Впрочем, немец вот этот и не думал откручиваться, с непонятной какой-то покладистостью оставаясь в прямом малахольном полете и даже всем видом выражая намерение сдаться, оказавшись не фрицем – словаком. Как птенец из яйца, он полез из кабины, умоляюще вскинув дрожащие руки и заглядывая русским в глаза с облегчением и собачьей надеждой: «Пригожусь! Послужу!» Начал с радостным пылом вываливать: да! есть такой Герман Борх, не сходящий с плакатов и белых полотнищ проекторов. Личный счет его – двести – задохнувшись и сжавшись – самолетов Советов. Много, много крестов, и железных, и в золоте. Ну, так точно не знаю, был гауптман, капитан то есть по-вашему, номер части JG-52, командир есть экспертного стаффеля, все там лучшие, всем вам наделали много беды. «Без тебя, дефективного, знаем. Сам ты видел его, как меня, говори!» – вот совсем уж вопрос полоумный, из невыпаренных суеверий. Точно так, видел раз. Мы же были соседями. О! Три механика там у него одного, чуть не кровью своей вместо масла цилиндры промазывают, до сияния ветошью «мессершмитт» натирают, на капоте цветок красной краской через день подновляют и белой каемкой подводят. Что бы он ни потребовал, все доставляют ему из Берлина: и вино, и коньяк, и табак, даже девок привозят для него расфуфыренных. Сам-то он? Без рогов, без копыт. Молодой, роста среднего и худой, как борзая. Всякий спорт очень любит, футбол – сам в ворота становится, кошкою прыгает.
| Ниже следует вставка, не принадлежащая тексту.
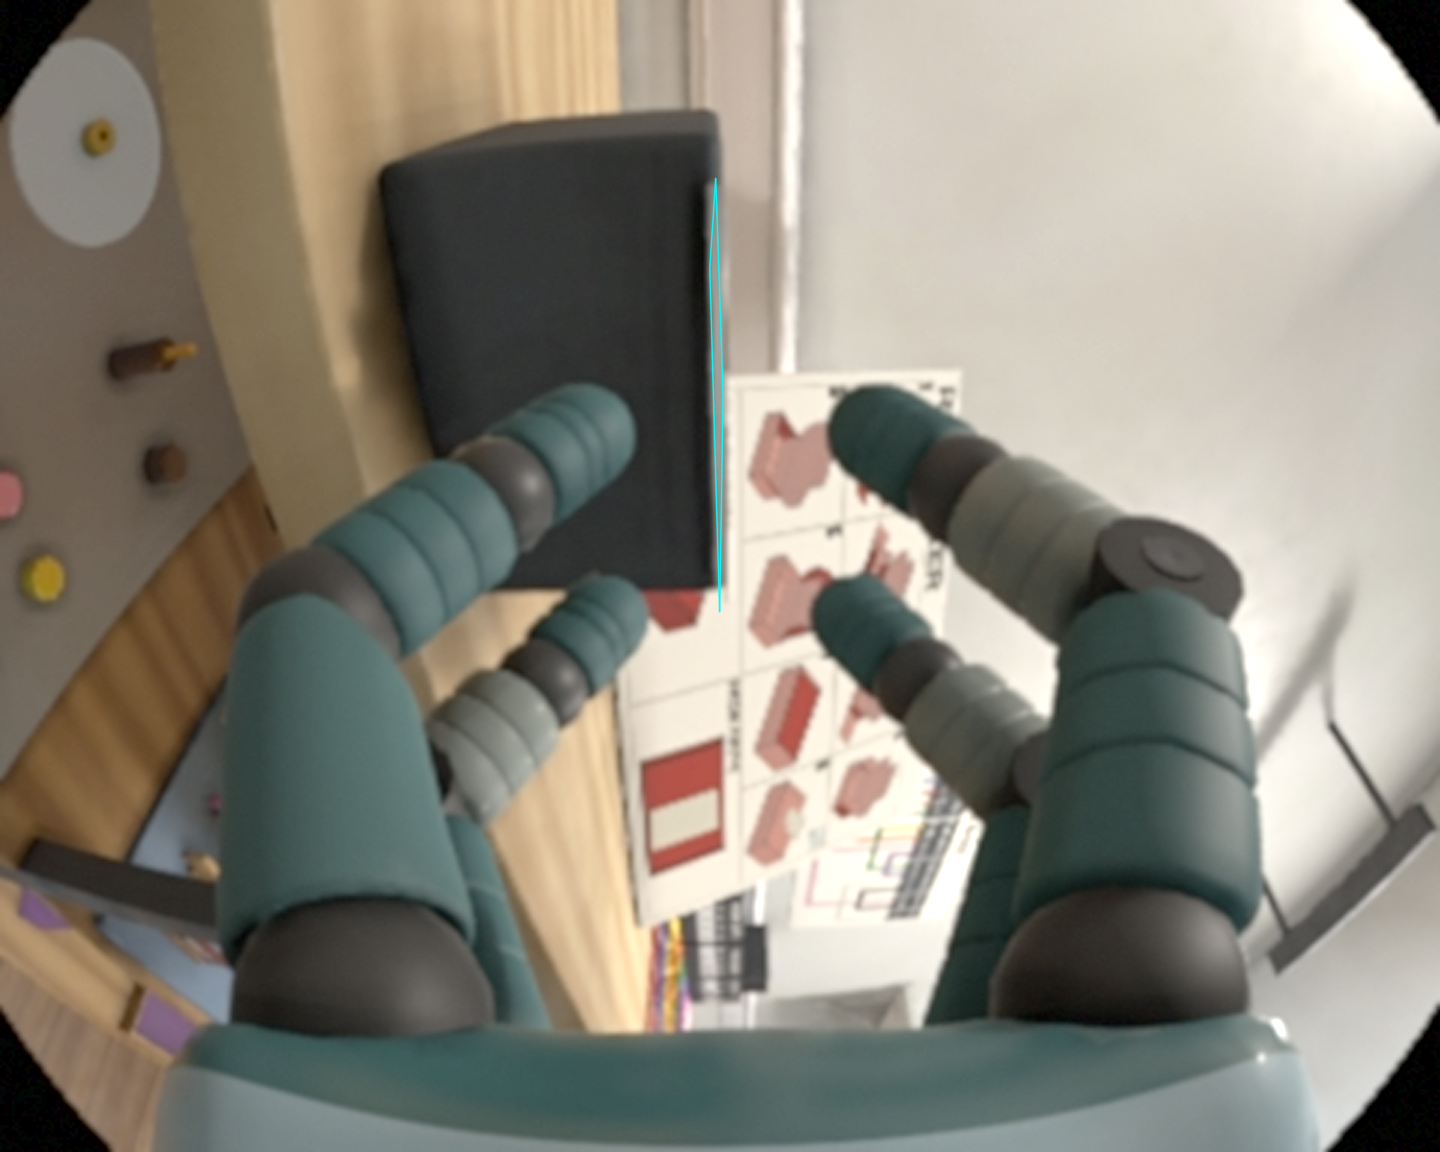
И с отчетливой силой пахнуло знакомым, человеческим запахом потного тела, каустической соды, машинного масла, и Зворыгин подумал, что его-то Семеныч стоит трех педантичных немецких механиков и толпы заносящих вот этому Герману хвост холуев, – вот уж кто, волосатым зверским ухом ловя в слитном шуме мотора ничтожные хрипы и стуки и вибрируя от сострадания к машине, все отлижет и высосет из забившихся патрубков, удалит маслянистую грязь и нагар, кислотою протравит все трещинки и надраит железо до священного блеска. И подумал еще, что и он ведь, Зворыгин, футболил до самой войны. Но это ничего не объясняло, только делало немца еще непонятнее…

Самолет подрожал на мослах земляной полосы, и Григорий зарулил в свой квадрат. А там уже стоял, как будто никуда не уходил, зворыгинский Семеныч. Чугунного литья, с морщинами любовной нежности к машине и злобы на всех «лесорубов, а не мотористов», допущенных к ней.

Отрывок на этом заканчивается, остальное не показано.